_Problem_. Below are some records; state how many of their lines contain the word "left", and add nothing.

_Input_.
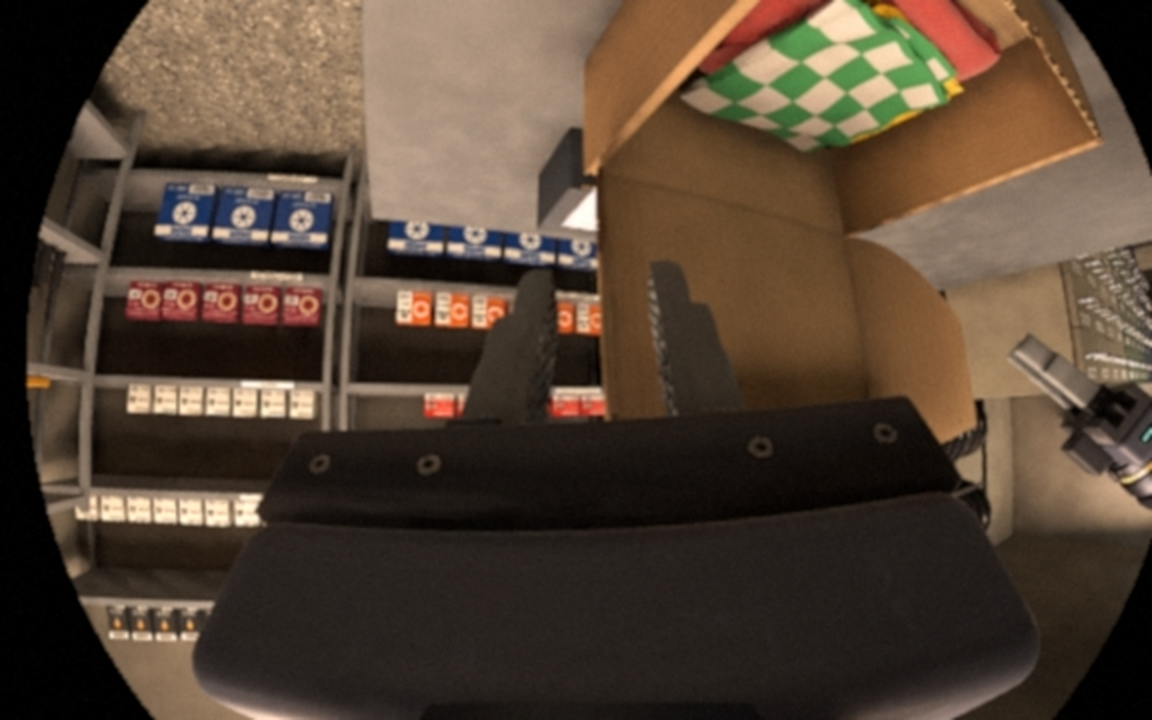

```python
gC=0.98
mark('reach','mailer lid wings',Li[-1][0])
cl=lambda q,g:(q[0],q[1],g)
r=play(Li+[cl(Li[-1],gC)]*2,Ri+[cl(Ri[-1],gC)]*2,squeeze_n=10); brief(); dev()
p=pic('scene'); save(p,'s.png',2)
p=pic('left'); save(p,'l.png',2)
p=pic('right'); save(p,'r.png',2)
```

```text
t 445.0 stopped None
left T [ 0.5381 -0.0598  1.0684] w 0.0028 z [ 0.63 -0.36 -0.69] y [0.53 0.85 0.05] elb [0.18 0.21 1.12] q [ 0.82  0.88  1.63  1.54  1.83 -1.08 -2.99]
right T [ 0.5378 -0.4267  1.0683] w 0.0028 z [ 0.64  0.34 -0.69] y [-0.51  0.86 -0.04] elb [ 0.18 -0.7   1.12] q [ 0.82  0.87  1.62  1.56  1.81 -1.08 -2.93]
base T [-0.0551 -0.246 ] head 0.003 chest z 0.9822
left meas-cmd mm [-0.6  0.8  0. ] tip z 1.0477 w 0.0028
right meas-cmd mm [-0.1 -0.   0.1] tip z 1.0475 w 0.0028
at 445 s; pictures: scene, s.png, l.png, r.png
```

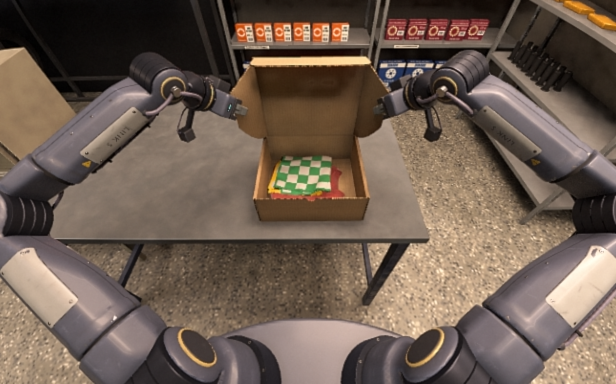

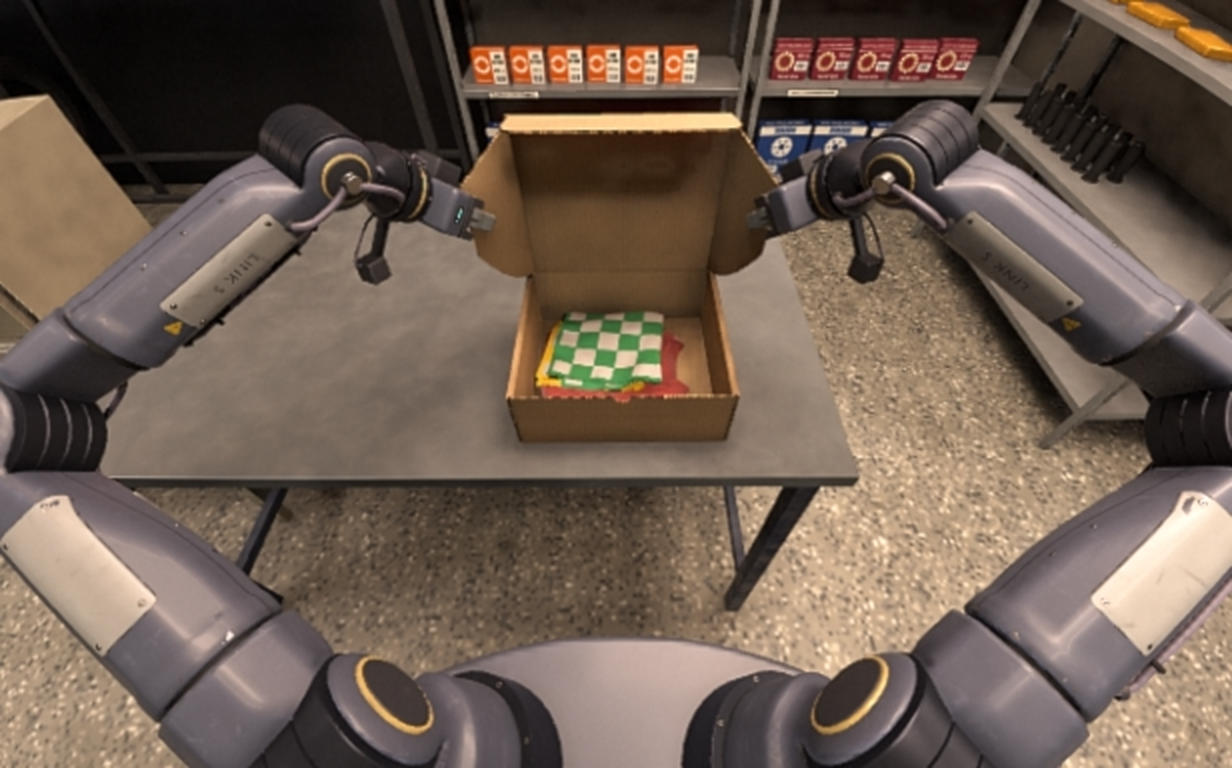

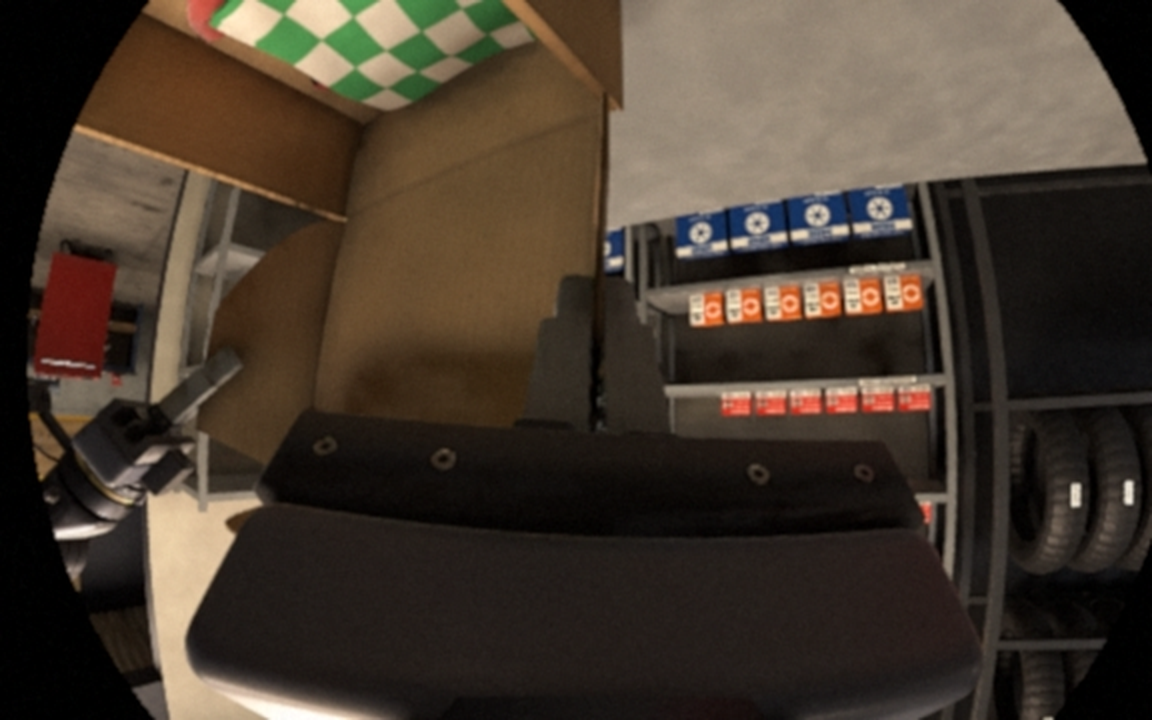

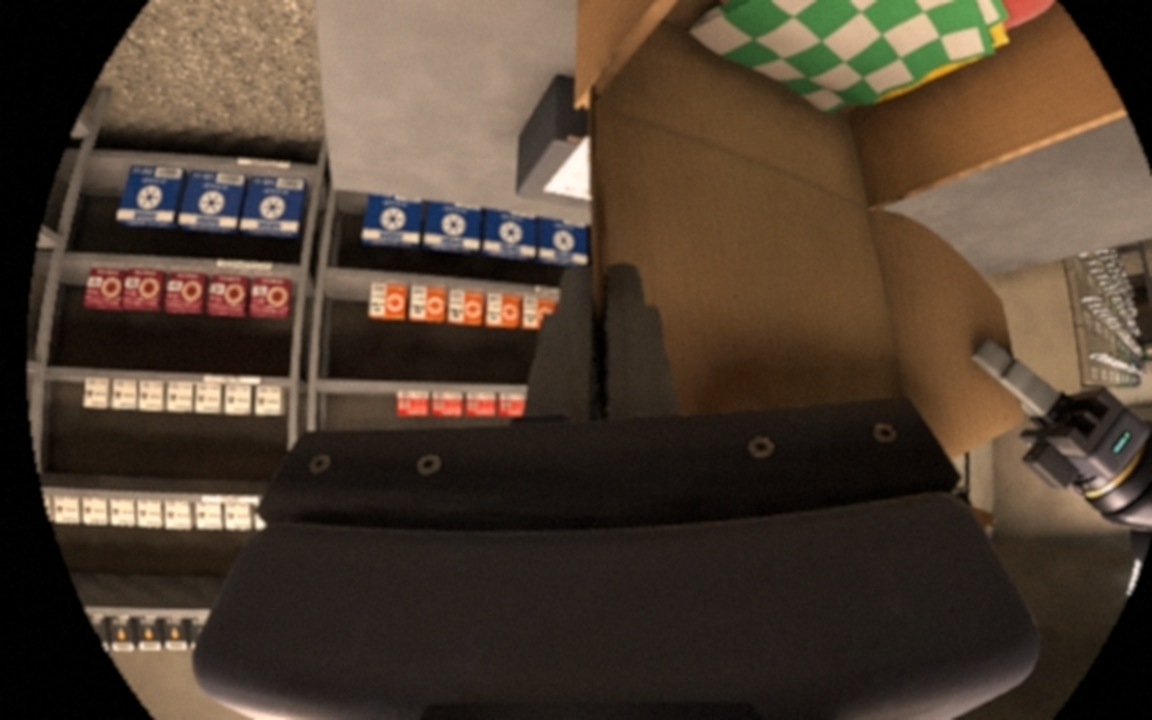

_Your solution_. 3